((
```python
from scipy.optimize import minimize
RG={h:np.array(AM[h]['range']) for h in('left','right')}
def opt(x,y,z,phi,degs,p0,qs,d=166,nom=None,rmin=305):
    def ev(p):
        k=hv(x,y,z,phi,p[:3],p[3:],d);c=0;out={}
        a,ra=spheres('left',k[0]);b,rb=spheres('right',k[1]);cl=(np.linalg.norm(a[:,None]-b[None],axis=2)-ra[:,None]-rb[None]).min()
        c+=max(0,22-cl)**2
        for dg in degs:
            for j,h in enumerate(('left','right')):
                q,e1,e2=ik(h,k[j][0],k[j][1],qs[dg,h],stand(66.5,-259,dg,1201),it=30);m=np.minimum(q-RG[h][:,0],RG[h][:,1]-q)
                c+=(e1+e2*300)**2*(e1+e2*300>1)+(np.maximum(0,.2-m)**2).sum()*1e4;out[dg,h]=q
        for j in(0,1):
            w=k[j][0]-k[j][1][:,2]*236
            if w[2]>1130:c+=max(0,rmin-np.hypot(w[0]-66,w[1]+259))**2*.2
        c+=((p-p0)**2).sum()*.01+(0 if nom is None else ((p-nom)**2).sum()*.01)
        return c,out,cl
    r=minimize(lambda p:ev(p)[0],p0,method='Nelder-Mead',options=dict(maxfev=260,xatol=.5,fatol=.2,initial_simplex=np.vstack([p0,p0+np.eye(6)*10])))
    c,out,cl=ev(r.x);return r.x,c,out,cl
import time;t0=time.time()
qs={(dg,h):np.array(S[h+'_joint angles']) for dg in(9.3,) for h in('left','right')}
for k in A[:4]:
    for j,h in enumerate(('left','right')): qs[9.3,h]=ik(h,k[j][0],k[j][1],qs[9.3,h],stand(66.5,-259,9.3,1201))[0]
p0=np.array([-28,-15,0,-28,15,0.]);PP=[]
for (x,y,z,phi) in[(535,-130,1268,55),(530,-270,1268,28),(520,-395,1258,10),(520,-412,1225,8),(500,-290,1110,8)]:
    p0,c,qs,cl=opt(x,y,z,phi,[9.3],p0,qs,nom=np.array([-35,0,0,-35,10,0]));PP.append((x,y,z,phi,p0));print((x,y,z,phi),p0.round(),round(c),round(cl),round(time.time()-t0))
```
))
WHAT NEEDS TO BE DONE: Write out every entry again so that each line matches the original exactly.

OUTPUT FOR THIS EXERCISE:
```python
from scipy.optimize import minimize
RG={h:np.array(AM[h]['range']) for h in('left','right')}
def opt(x,y,z,phi,degs,p0,qs,d=166,nom=None,rmin=305):
    def ev(p):
        k=hv(x,y,z,phi,p[:3],p[3:],d);c=0;out={}
        a,ra=spheres('left',k[0]);b,rb=spheres('right',k[1]);cl=(np.linalg.norm(a[:,None]-b[None],axis=2)-ra[:,None]-rb[None]).min()
        c+=max(0,22-cl)**2
        for dg in degs:
            for j,h in enumerate(('left','right')):
                q,e1,e2=ik(h,k[j][0],k[j][1],qs[dg,h],stand(66.5,-259,dg,1201),it=30);m=np.minimum(q-RG[h][:,0],RG[h][:,1]-q)
                c+=(e1+e2*300)**2*(e1+e2*300>1)+(np.maximum(0,.2-m)**2).sum()*1e4;out[dg,h]=q
        for j in(0,1):
            w=k[j][0]-k[j][1][:,2]*236
            if w[2]>1130:c+=max(0,rmin-np.hypot(w[0]-66,w[1]+259))**2*.2
        c+=((p-p0)**2).sum()*.01+(0 if nom is None else ((p-nom)**2).sum()*.01)
        return c,out,cl
    r=minimize(lambda p:ev(p)[0],p0,method='Nelder-Mead',options=dict(maxfev=260,xatol=.5,fatol=.2,initial_simplex=np.vstack([p0,p0+np.eye(6)*10])))
    c,out,cl=ev(r.x);return r.x,c,out,cl
import time;t0=time.time()
qs={(dg,h):np.array(S[h+'_joint angles']) for dg in(9.3,) for h in('left','right')}
for k in A[:4]:
    for j,h in enumerate(('left','right')): qs[9.3,h]=ik(h,k[j][0],k[j][1],qs[9.3,h],stand(66.5,-259,9.3,1201))[0]
p0=np.array([-28,-15,0,-28,15,0.]);PP=[]
for (x,y,z,phi) in[(535,-130,1268,55),(530,-270,1268,28),(520,-395,1258,10),(520,-412,1225,8),(500,-290,1110,8)]:
    p0,c,qs,cl=opt(x,y,z,phi,[9.3],p0,qs,nom=np.array([-35,0,0,-35,10,0]));PP.append((x,y,z,phi,p0));print((x,y,z,phi),p0.round(),round(c),round(cl),round(time.time()-t0))
```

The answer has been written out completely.